Таков же он был и как преподаватель артиллерии на младших курсах. Не мудрствуя лукаво, не вдаваясь в сложные математические вычисления, а базируясь главным образом на здравом смысле, он удивительно умело вкладывал в наши головы основы баллистики. Эти первоначальные основы значительно облегчали изучение деталей сложного артиллерийского дела в последующие два года.

Не производя своей фигурой впечатления изысканной вежливости, полковник Чернявский тем не менее был очень тактичен. Про него, например, рассказывали такой случай, относящийся к времени состояния великого князя Сергея Михайловича юнкером нашего училища: после первого конного батарейного учения в лагере батарея приезжала в парк, и полковник Чернявский скомандовал: «Ездовые слезай»; великий князь немедленно же после этого отправился в барак, не ожидая последующей команды.

В следующий раз полковник Чернявский проделал то же самое и, дав великому князю пройти значительное расстояние по направлению к баракам, скомандовал: «Садись». Великому князю пришлось бежать обратно к своему коню. Естественно, более не повторялось ничего подобного.

Этот инцидент не отразился на добрых отношениях великого князя к своему «дядьке», как любовно называл он полковника Чернявского.

В бытность мою юнкером я частенько видел у нас на стрельбе великого князя Сергея Михайловича, изучавшего на практике это трудное дело под руководством своего способного «дядьки».

Ровность отношений, молчаливость, соединенная с довольно строгим видом полковника Чернявского, заставляли всех нас его бояться, но вместе с тем уважать и даже любить за его разумную справедливость в разборе наших прегрешений по службе.

Как всегда, про таких, как полковник Чернявский, незаурядных личностей, было много рассказов и анекдотов, старавшихся оттенить ту или иную особенность его недюжинной натуры. Я вспоминаю такой рассказ про юнкера Солонину. При представлении полковнику Чернявскому он назвал свою фамилию, делая ударение на втором слоге. «Как? – спросил полковник Чернявский, – Солонина? Такого слова нет, «солонина» – знаменитый полк». Чернявский умышленно протянул слог «ни». Так затем три года и величали его в училище.
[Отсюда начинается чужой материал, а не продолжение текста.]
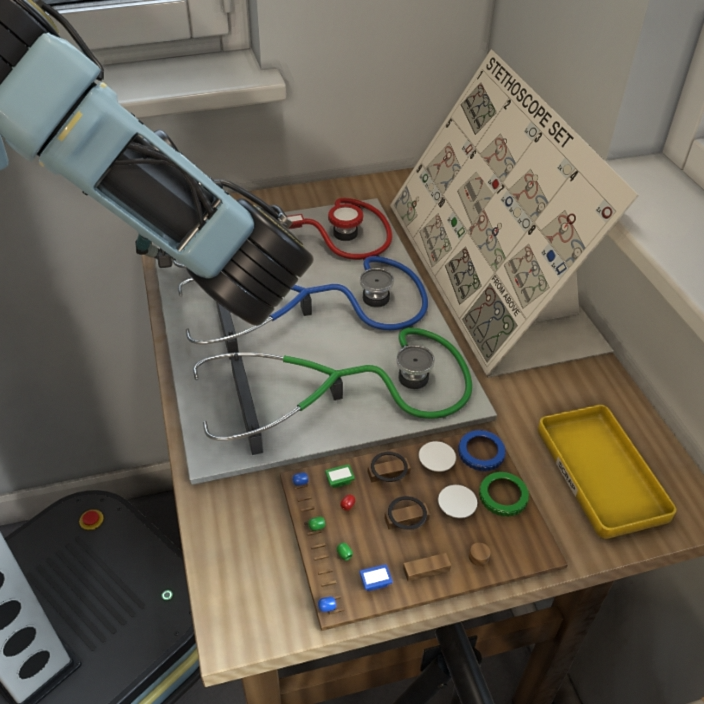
Из других офицеров училища мне памятны: штабс-капитан Эрис-хан Алиев, мой полубатарейный командир, и поручик Похвиснев. Эрис-хан Алиев имел военную жилку и обладал большим здравым смыслом. Это сказывалось на ведении им строевых занятий, в частности, по верховой езде. Им, например, практиковался такой, вероятно принятый на Кавказе среди горцев, способ приучения людей не бояться лошадей. Он заставлял боязливого юнкера подползать под брюхо лошади и чесать его. Естественно, сейчас же стал циркулировать между нами такой рассказ про одного из наших товарищей: когда он был под брюхом лошади, то штабс-капитан Эрис-хан Алиев, поправляя указательным пальцем правой руки свои усы, спрашивает, чешет ли он; боязливым голосом тот отвечает ему из-под брюха: «Чешу, чешу, господин капитан».

Незаурядные военные дарования штабс-капитана Эрис-хан Алиева нашли себе применение на войне, где он доблестно командовал одним из корпусов на германском фронте.

После революции я встретился с ним в Ессентуках. Он был все тот же, политических взглядов не изменил, и стал как-то ближе мне.

Поручик Похвиснев отличался холодностью, замкнутостью и строгостью. С ним я встретился на войне осенью 1914 г., когда войска 1-й армии подходили к Кенигсбергу. Он прибыл тогда в штаб Северо-Западного фронта, где я был начальником разведывательного отделения, для разработки по артиллерийской части плана овладения Кенигсбергской крепостью. Я был чрезвычайно горд, снабжая генерала Похвиснева прекрасными планами этой крепости и секретными документальными данными о ней, добытыми и изданными еще до вверенным мне разведывательным отделением штаба Варшавского военного округа. Генерал Похвиснев был уже не так сух и сумел найти соответствующий тон при нашем разговоре, оставив о себе очень хорошее впечатление.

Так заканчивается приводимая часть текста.